The workarounds using virtual python and local environments seem too
"heavy" for my taste, as they override *all* installed libraries. Most
of the time I suspect that a developer would only want to override one
library -- the one that they are working on, or the one that is
suspected of giving a problem.

Overriding one library load location is a common use case that ought
to be easy to do, and the obvious and intuitive answer is to simply
modify the library load path.

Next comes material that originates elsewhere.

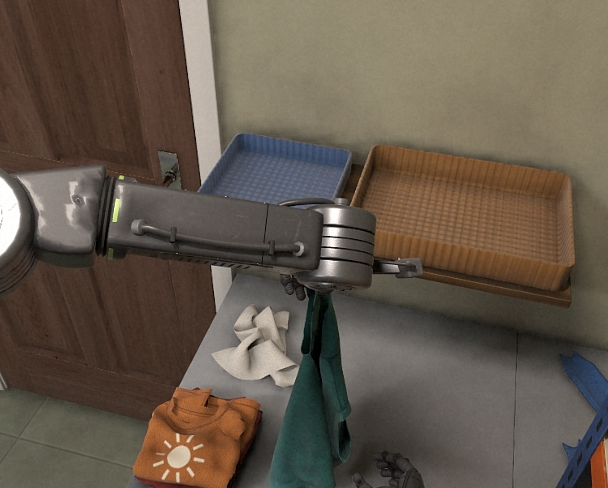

Breaking that metaphor is bad behavior.

On 2/6/07, Michael Bayer <[EMAIL PROTECTED]> wrote:
>
> as I have like 12 different SA directories which id like to jump
> between without going through a distinct install for each one, im a
> big fan of PYTHONPATH, and after futile-ly arguing with PJE that plain
> libraries on PYTHONPATH should take precedence over installed
> ".eggs" (he strongly feels that .eggs take precedence in all cases,
> although others agree with me), I hacked my Python install to work the
> way i wanted it:
>
> put a file "aaaa-pythonpath.pth" into your site_packages folder:
>
> import os, sys; sys.__egginsert=len(os.environ.get('PYTHONPATH',
> '').split(os.pathsep));
>
> this will send a modified path over to the easy-install.pth file which
> is the culprit responsible for blowing up your PYTHONPATH.  I continue
> to use easy_install normally with no problems.
>
> The SA unit test suite artifically shoves "./lib" into sys.path at
> startup so that running SA unit tests should generally always use the
> local checkout regardless of setuptools getting in the way.
>
> if people are interested in more organized petitioning of PJE to
> change his mind on this behavior, sign me up.  generally people seem
> to be unaware of it.  I challenged him to name *any* scenario where an
> administrator would want a local-environment-based PYTHONPATH to be
> overridden by an application-wide configuration and he didnt reply to
> that one.  he sees it as a "if youre using .eggs, then you must accept
> that PYTHONPATH only points to installation directories, not runtime
> directories"...so basically breaking PYTHONPATH's documented behavior
> into something repurposed is by design.
>
>
> On Feb 6, 5:06 am, "King Simon-NFHD78" <[EMAIL PROTECTED]>
> wrote:
> > Rick Morrison wrote:
> >
> > > I keep two versions of SA installed here, one is a stable
> > > version installed in the Python site-packages folder, and one
> > > is current trunk with some local patches for testing.
> >
> > > I used to be able to run tests and programs using the local
> > > version by just inserting the local directory into the Python
> > > path, and imports would then use that.
> >
> > > I've recently upgraded to setuptools 0.6c5 and that doesn't
> > > seem to work anymore -- I now always get the version from the
> > > site-packages folder.
> >
> > > Anyone running this kind of configuration out there run into
> > > something like this?
> >
> > The way I've done this is to run 'python setup.py develop' in the SVN
> > checkout. This puts the path to the checkout in easy-install.pth, and it
> > also creates an SQLAlchemy.egg-link file with the same path - I don't
> > know what this is used for.
> >
> > To go back to the stable version I run 'easy_install -U SQLAlchemy'.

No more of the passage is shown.